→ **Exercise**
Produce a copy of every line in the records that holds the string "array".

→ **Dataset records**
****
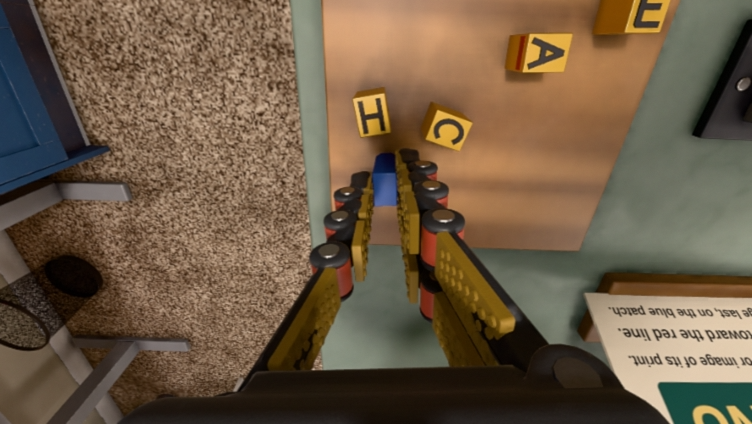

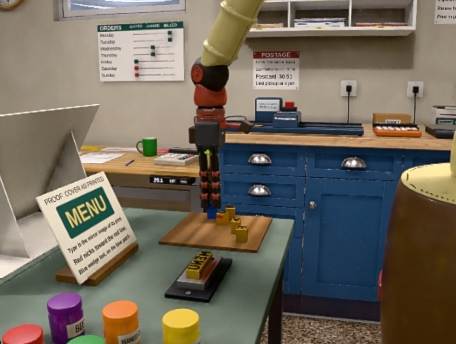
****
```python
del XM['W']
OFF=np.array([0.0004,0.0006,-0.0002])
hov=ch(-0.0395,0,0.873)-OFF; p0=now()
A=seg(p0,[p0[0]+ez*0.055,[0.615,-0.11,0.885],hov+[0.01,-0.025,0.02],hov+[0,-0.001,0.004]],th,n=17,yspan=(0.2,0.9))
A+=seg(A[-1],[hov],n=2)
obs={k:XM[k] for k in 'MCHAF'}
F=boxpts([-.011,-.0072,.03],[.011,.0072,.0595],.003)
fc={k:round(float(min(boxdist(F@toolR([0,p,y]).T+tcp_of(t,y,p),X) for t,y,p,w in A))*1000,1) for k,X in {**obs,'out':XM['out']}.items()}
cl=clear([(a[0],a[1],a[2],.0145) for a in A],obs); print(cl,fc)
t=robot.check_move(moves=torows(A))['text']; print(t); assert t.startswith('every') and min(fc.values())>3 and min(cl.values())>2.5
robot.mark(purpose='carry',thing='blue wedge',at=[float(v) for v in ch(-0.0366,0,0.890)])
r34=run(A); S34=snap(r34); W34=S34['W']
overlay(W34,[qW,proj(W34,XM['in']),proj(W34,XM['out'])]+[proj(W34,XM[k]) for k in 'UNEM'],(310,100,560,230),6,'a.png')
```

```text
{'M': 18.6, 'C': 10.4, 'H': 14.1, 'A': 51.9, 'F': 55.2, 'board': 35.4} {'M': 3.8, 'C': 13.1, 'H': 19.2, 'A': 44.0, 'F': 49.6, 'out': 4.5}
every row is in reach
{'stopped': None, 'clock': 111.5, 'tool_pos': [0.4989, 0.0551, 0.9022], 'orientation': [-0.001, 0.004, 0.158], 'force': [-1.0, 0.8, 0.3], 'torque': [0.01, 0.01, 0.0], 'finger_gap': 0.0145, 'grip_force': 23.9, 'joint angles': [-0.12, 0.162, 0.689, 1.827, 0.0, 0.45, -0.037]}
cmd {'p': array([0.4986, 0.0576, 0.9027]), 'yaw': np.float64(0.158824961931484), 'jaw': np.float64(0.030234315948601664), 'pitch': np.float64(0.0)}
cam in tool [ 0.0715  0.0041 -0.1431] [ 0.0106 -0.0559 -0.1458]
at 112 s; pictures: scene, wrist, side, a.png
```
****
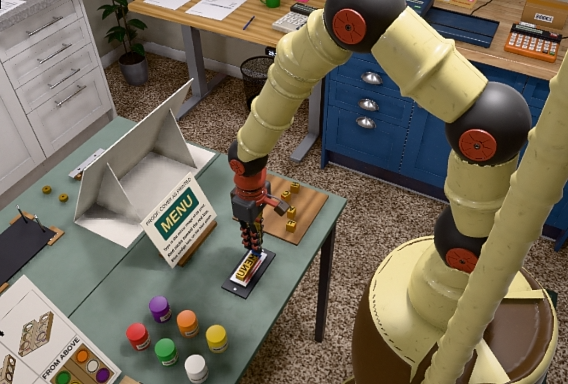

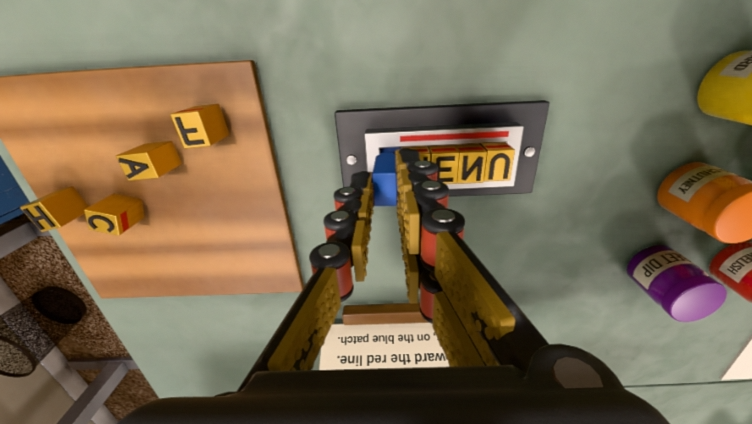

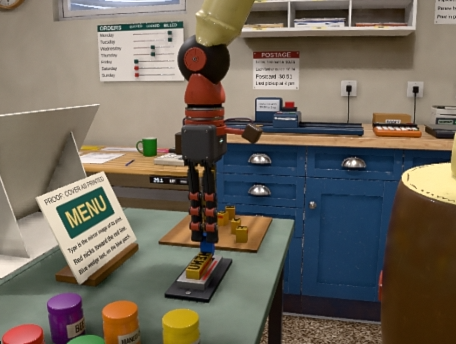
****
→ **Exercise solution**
OFF=np.array([0.0004,0.0006,-0.0002])
cmd {'p': array([0.4986, 0.0576, 0.9027]), 'yaw': np.float64(0.158824961931484), 'jaw': np.float64(0.030234315948601664), 'pitch': np.float64(0.0)}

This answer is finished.